Не вдаваясь в дискуссию по поводу достоверности конкретного диалога, само приведение таких рассуждений или мыслей Саксоном говорит за то, что они должны были иметь исторические основания - иными словами, саксонская знать того времени действительно должна была быть более привержена роскоши. Собственно, об том же самом пишут и сами Жития - Отто отправился в поездку в Поморье с огромными припасами, ценными вещами и подарками, окружённого большой свитой, одетый в роскошные меха, якобы, чтобы произвести должное впечатление на язычников, не признавших бы авторитетом нищего аскета (что произошло с епископом Бернардом несколько ранее в Волине). А вот Саксон Грамматик в своих многочисленных описаниях Абсалона, которого он хорошо знал лично, пускает последнего каждый год лично водить войско на славян, плавать в реках, пробираться своим ходом через болота и сражаться оружием. Притом, что тот был целым архиепископом, а Отто - только епископом. Также и информация о деревянных крепостях данов, окружённых палисадом и подобных славянским, вполне достоверна для XII века.

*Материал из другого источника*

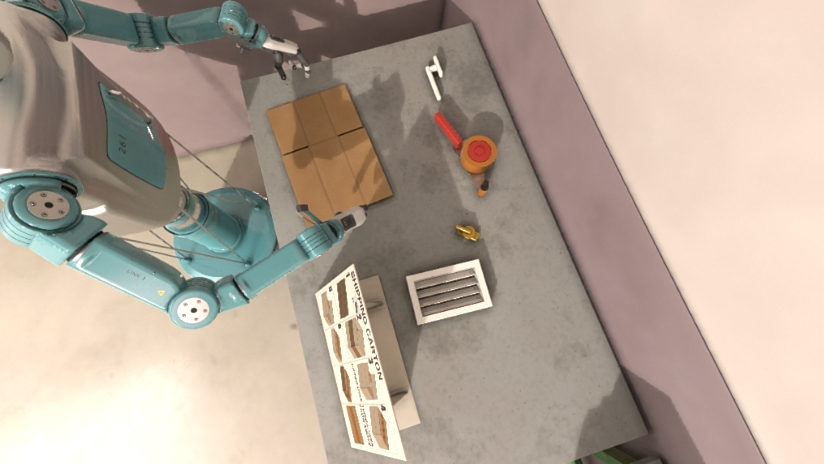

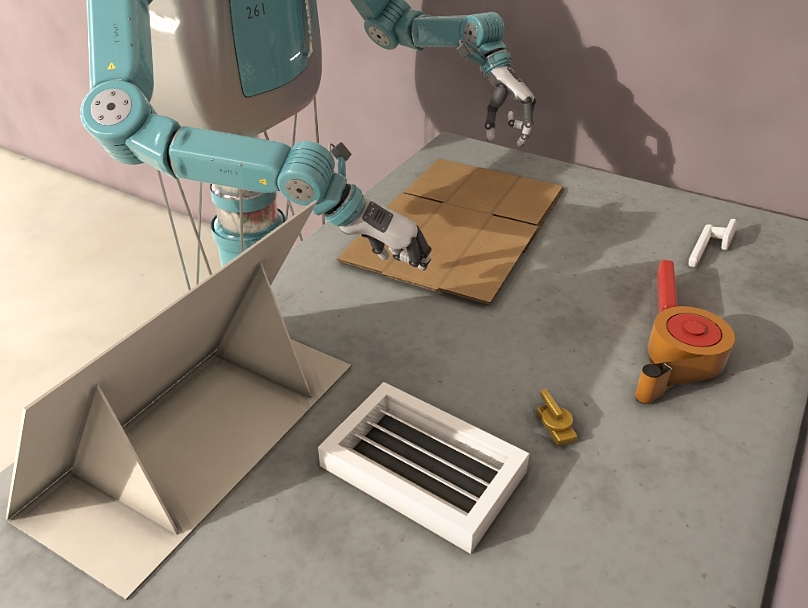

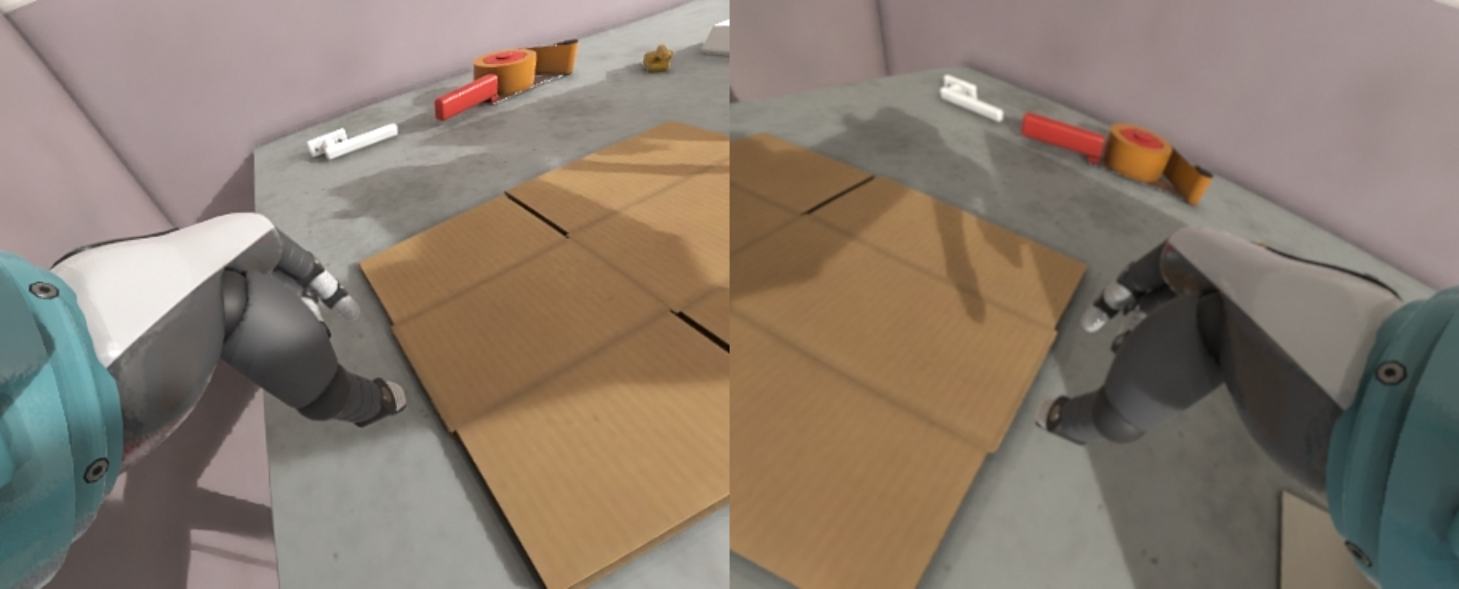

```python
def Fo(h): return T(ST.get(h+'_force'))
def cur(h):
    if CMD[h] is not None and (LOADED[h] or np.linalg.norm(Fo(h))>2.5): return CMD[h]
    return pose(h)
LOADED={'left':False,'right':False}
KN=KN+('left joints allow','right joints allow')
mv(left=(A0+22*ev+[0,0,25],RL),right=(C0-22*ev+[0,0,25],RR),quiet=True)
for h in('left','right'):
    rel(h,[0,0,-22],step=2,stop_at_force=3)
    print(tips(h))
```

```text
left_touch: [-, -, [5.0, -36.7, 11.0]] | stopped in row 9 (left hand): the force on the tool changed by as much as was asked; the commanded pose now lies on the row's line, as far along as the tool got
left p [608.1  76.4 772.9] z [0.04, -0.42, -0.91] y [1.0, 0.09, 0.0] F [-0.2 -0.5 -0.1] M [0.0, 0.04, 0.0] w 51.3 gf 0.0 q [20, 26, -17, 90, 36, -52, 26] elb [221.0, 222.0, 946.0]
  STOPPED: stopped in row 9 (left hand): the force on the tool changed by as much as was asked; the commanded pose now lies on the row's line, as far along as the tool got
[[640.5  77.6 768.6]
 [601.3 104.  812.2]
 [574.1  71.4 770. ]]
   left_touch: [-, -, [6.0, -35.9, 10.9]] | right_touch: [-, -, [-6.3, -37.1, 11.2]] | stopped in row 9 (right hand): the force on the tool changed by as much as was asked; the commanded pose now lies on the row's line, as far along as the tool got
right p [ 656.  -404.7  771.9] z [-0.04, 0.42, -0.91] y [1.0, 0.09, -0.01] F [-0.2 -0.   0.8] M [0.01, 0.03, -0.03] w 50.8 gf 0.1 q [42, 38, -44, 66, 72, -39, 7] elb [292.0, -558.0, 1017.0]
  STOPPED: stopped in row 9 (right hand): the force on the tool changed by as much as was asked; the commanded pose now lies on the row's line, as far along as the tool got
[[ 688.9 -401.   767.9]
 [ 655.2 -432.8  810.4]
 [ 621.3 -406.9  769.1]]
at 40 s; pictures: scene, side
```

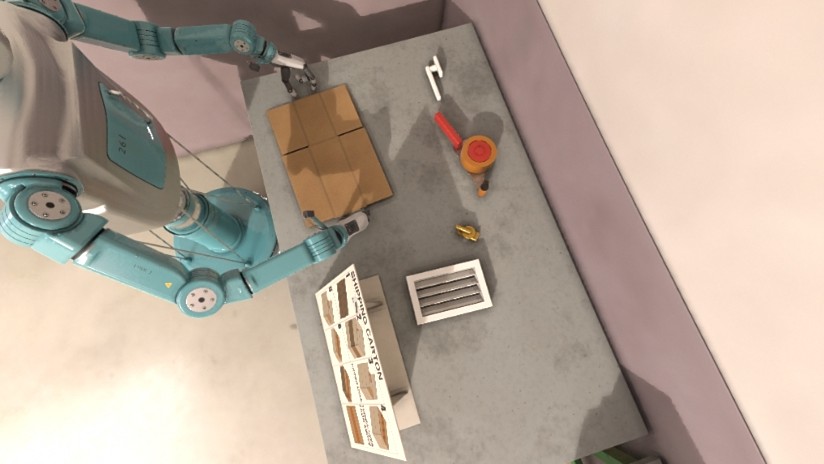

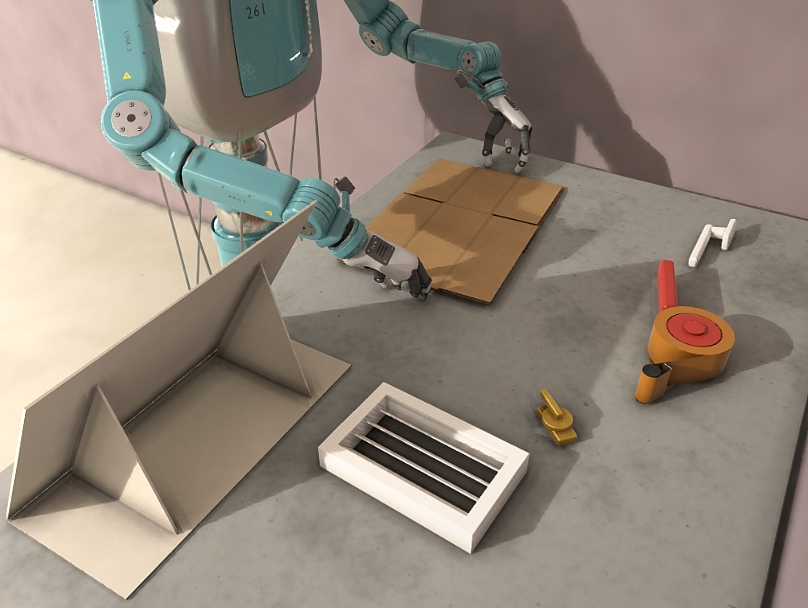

Любопытно, что сообщения Эббо и Герборда о нападении рюгенских славян на Щецин в 1128 году не раз вызывало проблемы с интерпретацией у историков. Дело не только в том, что оба монаха используют форму, отличную от употреблявшихся в то время в Германии форм rugiani или rani, а в том, что форма rutheni, которой именуются рюгенские славяне в Житиях, была традиционной латинской формой передачи этнонима русских, точнее, тогда ещё русинов. Особенно осложняется ситуация с текстом Герборда, употребление этой формы которым никак нельзя списать на его незнание географии или рюгенских славян и восточноевропейских русинов. В прологе ко второй книге Герборд даёт географическое описание соседей Поморья и Польши, в котором он называет как Рюген на западе, так и Русцию на востоке. Далее по тексту (2-4) он описывает эпизод с войной поляков и русских и пленением русского правителя Болеславом - вполне реальное историческое событие в котором участвовали вполне реальные русские князья Ростиславичи. Однако ещё далее (3-30/31) Герборд описывает не менее исторически достоверные реалии Рюгена (язычество, зависимость поморян от «советов идола», морскую торговлю, флот, принадлежность датскому епископству и расположенность «через море» от Померании), называя его жителей тем же самым словом, что и народ Ростиславичей - rutheni, русинами. Потому, сообщённую Эббо и Гербордом информацию можно интерпретировать понимать только одним образом - они сообщают, что в 12 веке на Рюгене жило славянское языческое племя, имевшее такое название как и восточноевропейская Русь. Точнее, что народ жившие к востоку от Польши подданные князей Ростославичей и жители Рюгена были одним народом. Другое прочтение попросту невозможно, что и создавало определённые сложности историкам.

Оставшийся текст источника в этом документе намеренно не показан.